Photo by Matt AverageDas Oath are four orbiting-30 guys from two different continents whose entire conscious adult lives orbit minute-thirty hardcore songs on cheap black vinyl 45s, and society is fine with that because this is a new era: behold post-thrash, hyperconscious of everything that came before, the grad-school evolution of high-school hardcore for smart kids who haven't figured out a good reason to quit yet. The rules have changed, punk: you must be at least THIS self-aware to cover “I.Q. 32,” and there will never be another Cro-Mags again. If you would like a vision of the future, imagine a 40-gig iPod loaded with every hardcore 7″ ever recorded all the way back to, uh, the Neos (and all ripped from vinyl), set on shuffle' forever. And remember that it is forever.

Yet how alive it still feels, and how much song Das Oath can smash into a raw minute: riffs survive just long enough to recall someone else's name, then a drum break or a key change or three seconds of feedback flutter and a plunge back into the soup, with singer Mark McCoy's turbine whine cutting like a shark's fin through the din. Das Oath have several albums' worth (latest on Dim Mak) of these meticulously curated petit-mal songs. Thurston Moore just wrote a tribute to the adolescent mixtape, remembering the summer he spent as a Soho dishwasher, dubbing 45s in the middle of the night: “superfast hardcore” by (his list) Minor Threat, Negative Approach, the Necros, Battalion of Saints, the Adolescents, Sin 34, the Meatmen, Urban Waste, Void, Crucifucks, Youth Brigade, the Mob and Gang Green. Save a minute-thirty for the few classics that followed in the 25 years since, and there's Das Oath, one hundred shreds of hardcore mixed and mismatched into something new-ish but nostalgic, thrash by lifelong thrash-ologists: preserving the old ways from being abused, protecting the new ways for me and for you—what more can they do?

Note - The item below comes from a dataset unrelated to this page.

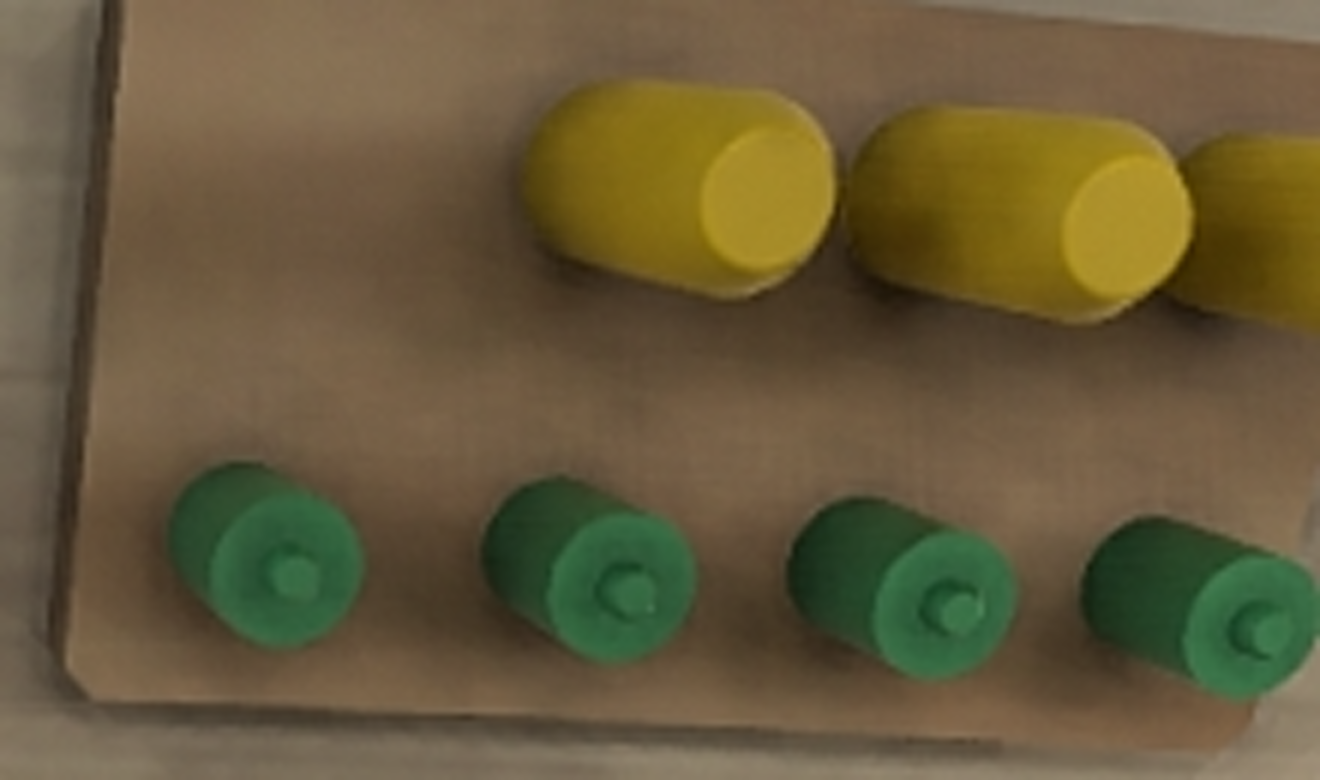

And so a lot of young kids come out—to them, this must be a whole mysterious world opening up, says Mark—but a lot of older guys too, bald by biology, not choice, who say things like, “One morning I just woke up and didn't understand punk anymore.” (Or write things like: “All you need to know is I'm 35, and recently I got drunk and almost cried listening to a Judge record cuz it sounded so friggin' beautiful.”) But Das Oath, they still understand.

“I'm outdated,” says Mark. “But you're 29!” I say back.

“But this is music, so it's quick,” he says. “I can already see it changing—like the kind of bands that played this fast hardcore are pretty much extinct. Of the whole new wave, we're like one of the only ones around in 2000 that are still together—”

Here he makes his own list, of bands that played for hundreds and then retreated to haunt T-shirts for the next 20 years; DS-13 and Tear It Up, if you want named names—

“—and I don't know if people miss them, or think about them. I don't know if they think about us. That's the momentum of the music industry—a quick turnover rate. Nothing is important anymore.”

And listen to those violins: they mix 'em low on the LP but here they are at tonight's show as the last battalion makes ready to march into the mist. Although the first thing the public wanted to know from this interview were his thoughts on anal sex—”Oh, he loves talking about it!” the public said eagerly—Mark's shocking provocateur persona (the part that writes up-your-nose songs like “Awesome Rape” and “A Biggot Is a Spic,” sociopolitical analysis with the lan of boiling water) doesn't come out to do tricks on command. He may well love anal sex, but he still has a life a 29-year-old could take home to Mom, as do the rest of his band (Jeroen Vrijhoef, guitar, 32, and Marcel Wiebenga, drums, 26, who both live in Holland, and new bassist Aaron Aspinwall, 32, who is married and lives in Chicago). He has advanced degrees and a job teaching art at a women's shelter in Brooklyn, and then a few weeks each year, Das Oath fly in to be bad again. They write songs in his two-bedroom Brooklyn apartment while Mark is at work, then they practice three days a week and play shows for four. Everyone has to be perfectly organized and extremely dedicated, or it doesn't work. An ordeal, you might say. In five years, if they are still around, Das Oath will be something their toddlers understand at first only as the thing Daddy does that makes him happy. Of course.

“It's my passion and my focus,” says Mark. “I love these guys,” he says a bit later. “I love these guys so much,” he says at another point. “It almost seems like we could do this forever,” he says after that. No future? Come on, there's nothing but! When the young turns old, you can still be loud and snotty, you can rip off the Void/Faith split forever, you can be the band no one really heard of that some kids will steal riffs from long after you are deaf and gone, and you can be on some middle-of-the-night mixtape by some 12-year-old just opening up to this whole mysterious world. Behold post-thrash, as romantic as it gets?

“Yeah,” says Mark. “I guess that's the real appeal of it.”

DAS OATH WITH MELT BANANA AND THE ONE AM RADIO AT KOO'S, 530 E. BROADWAY, LONG BEACH, (562) 491-7584; WWW.KOOS.ORG. WED., 7 PM. $10. ALL AGES; AND WITH MELT BANANA AND MAHJONGG AT THE GLASS HOUSE, 200 W. SECOND ST., POMONA, (909) 629-0377; WWW.THEGLASSHOUSE.US. THURS., MAY 19, 7 PM. $10-$12. ALL AGES.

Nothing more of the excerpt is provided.